For those steeped in wistful memories of their engineering days here, the most beautiful part of their journey starts with this very image.

That cold morning of 4th of October was a real vision test, tougher than the one at my ophthalmologist. The first number was 23 but it wasn’t mine. It was for a bystander in a blue suit. The next looked like an ‘80’ but our numbers stretched only till the 40s. A little more pressure on the neck, I could’ve evolved into a giraffe by the end of four years. Eagerly craning my neck, I confirmed that number was 30 from a surprising focal length. It was my number.

Not bad at all.

Those were the unfashionable days I wore them unsightly semi-rimless glasses. A book in my hand would complete my kind of stereotypes. ‘Padipps’ Only time I decided to wear them was when professors walked into the lecture hall because, hey, my new haircut deserved the due attention. Also, I looked less nerdy and more approachable as a person to peers.

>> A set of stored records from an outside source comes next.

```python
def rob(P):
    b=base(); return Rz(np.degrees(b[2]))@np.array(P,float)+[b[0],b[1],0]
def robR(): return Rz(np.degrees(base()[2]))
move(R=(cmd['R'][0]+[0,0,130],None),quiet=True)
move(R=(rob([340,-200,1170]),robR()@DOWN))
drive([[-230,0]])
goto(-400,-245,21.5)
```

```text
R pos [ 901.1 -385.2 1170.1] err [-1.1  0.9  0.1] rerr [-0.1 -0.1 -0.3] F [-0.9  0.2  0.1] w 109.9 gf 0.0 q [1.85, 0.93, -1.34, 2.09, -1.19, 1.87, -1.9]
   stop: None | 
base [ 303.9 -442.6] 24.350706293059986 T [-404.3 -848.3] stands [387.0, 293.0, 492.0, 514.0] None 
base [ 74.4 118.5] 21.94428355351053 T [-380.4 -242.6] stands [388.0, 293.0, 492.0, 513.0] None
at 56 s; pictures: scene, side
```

Looking very human and approachable in 2011

The cheerful yellow bus 30 came bouncing on the broken roads of Jet Nagar with less than the usual number of people on board. Why? Because the next five days were Pooja holidays, Oct 5th-9th 2011. On normal days, the bus got noisy the moment a fresher stepped inside. Had I been more rebellious to bunk Physics lab scheduled on that day, I would’ve certainly had very different memories of my very first semester in college.

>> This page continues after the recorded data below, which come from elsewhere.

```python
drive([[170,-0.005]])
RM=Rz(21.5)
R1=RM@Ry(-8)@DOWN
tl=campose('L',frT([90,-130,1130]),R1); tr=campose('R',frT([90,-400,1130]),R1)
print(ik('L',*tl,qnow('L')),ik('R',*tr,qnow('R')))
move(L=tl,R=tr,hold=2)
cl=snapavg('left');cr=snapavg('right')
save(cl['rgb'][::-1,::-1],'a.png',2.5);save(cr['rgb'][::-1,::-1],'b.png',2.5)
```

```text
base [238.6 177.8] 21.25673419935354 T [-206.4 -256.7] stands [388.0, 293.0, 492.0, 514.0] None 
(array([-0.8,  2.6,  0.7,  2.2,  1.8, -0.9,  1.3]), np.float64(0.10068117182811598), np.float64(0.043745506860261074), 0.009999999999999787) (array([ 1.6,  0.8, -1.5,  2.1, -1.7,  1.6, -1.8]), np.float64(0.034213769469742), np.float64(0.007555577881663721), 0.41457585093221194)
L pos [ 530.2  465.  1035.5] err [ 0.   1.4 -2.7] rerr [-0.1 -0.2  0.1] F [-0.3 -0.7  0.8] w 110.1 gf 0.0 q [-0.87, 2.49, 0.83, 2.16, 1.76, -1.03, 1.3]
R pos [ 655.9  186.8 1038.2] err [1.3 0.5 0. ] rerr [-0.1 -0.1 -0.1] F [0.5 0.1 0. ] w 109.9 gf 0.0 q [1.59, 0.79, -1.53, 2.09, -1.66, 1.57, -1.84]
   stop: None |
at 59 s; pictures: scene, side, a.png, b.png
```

The previous day was an ice breaker with seniors in the bus. You really don’t have to know this, but I’m a junk memory show-off, I wore a red salwar, fell in love with Engineering Graphics, whined about losing 12 marks in the first Engg. Math Test to a poor bloke who’d hardly attempted any question, I swear I still feel so awkward about that conversation.

I was in all smiles. (Side effect of a new haircut coupled with ice breaking sessions of the previous day) It was my turn to take the window seat in the plush three-seater. If you thought this was all about my affinity to a window seat, no, this is also about how it saved my life.

Neela, a supposedly studious girl from Computer Science Stream, got in and sat beside, greeting me with one of her childlike smiles I later fell for. I thought, she’ll probably be the one comfortable with my world of exams and books.

The commute time is usually an hour in the mornings, so much time to catch up on lost sleep, so much time to finish preparing for Unit Tests. Listening to songs in our earphones was one way to pass the time during the ride and that’s exactly what I did.

At about 7:30-ish a.m, when we were so close to our destination, I woke up to a jarring noise, not the song I had in loop. A brief moment of intense silence passed before the universe around me collapsed. Intuition woke me up to cling onto the grab rail right in front of my seat. I was still breathing hard and fast, still living with pain shooting up my spine.

Glass panels in every window shattered simultaneously, people were wailing, a girl was writhing in pain, a professor in the bus was fervently crying in Vishnu Sahasranamam while another was calling out to Jesus, the whole bus turned dark and dusty, a strange liquid dripped over us. A few minutes later I was on my feet, feeling a throbbing pain in my head. The bus had spun out of control and had flipped 90 degrees to the left. Since I was in the window seat at the right side of the bus, it saved me from a dangerous impact on the ground.

The aftermath was beyond horror. A girl’s entire leg was stuck beneath the chassis of the bus. The longer we stood inside the bus, the longer she had to endure the pain from our weight.

I promise I am not heading into gory descriptions of the horrific event. Neela suffered a broken chest bone. I was saved with a minor muscle pull in my spine. I quit sleeping in buses for about a month. Fear crept in every time there was an unexpected pull of the brake. Life took over, time speeded up, in other words, I partially recovered from the trauma.

Sorry Joker, I paint for free for those I owe a lot in life.

It was a month of recuperation, a month of searching new bus routes, a month of starting the game of ice breaking again. Everyone in the bus shifted to different routes. She could have very well taken a route that was closer to her home, however, she chose to travel in the one that was closer to mine. Bus number 27.

Among the many wild experiences we shared, this incident was a catalyst to our friendship. Now that she’s leaving India; I would certainly miss her and will probably never find one like her, I wanted to preserve this memory here.

From 2011 to 2016, in India.

As for the readers, thank you so much. Even now when I think about this incident, my brain hurts. I write not for reliving it, but for seeing the ways the universe works.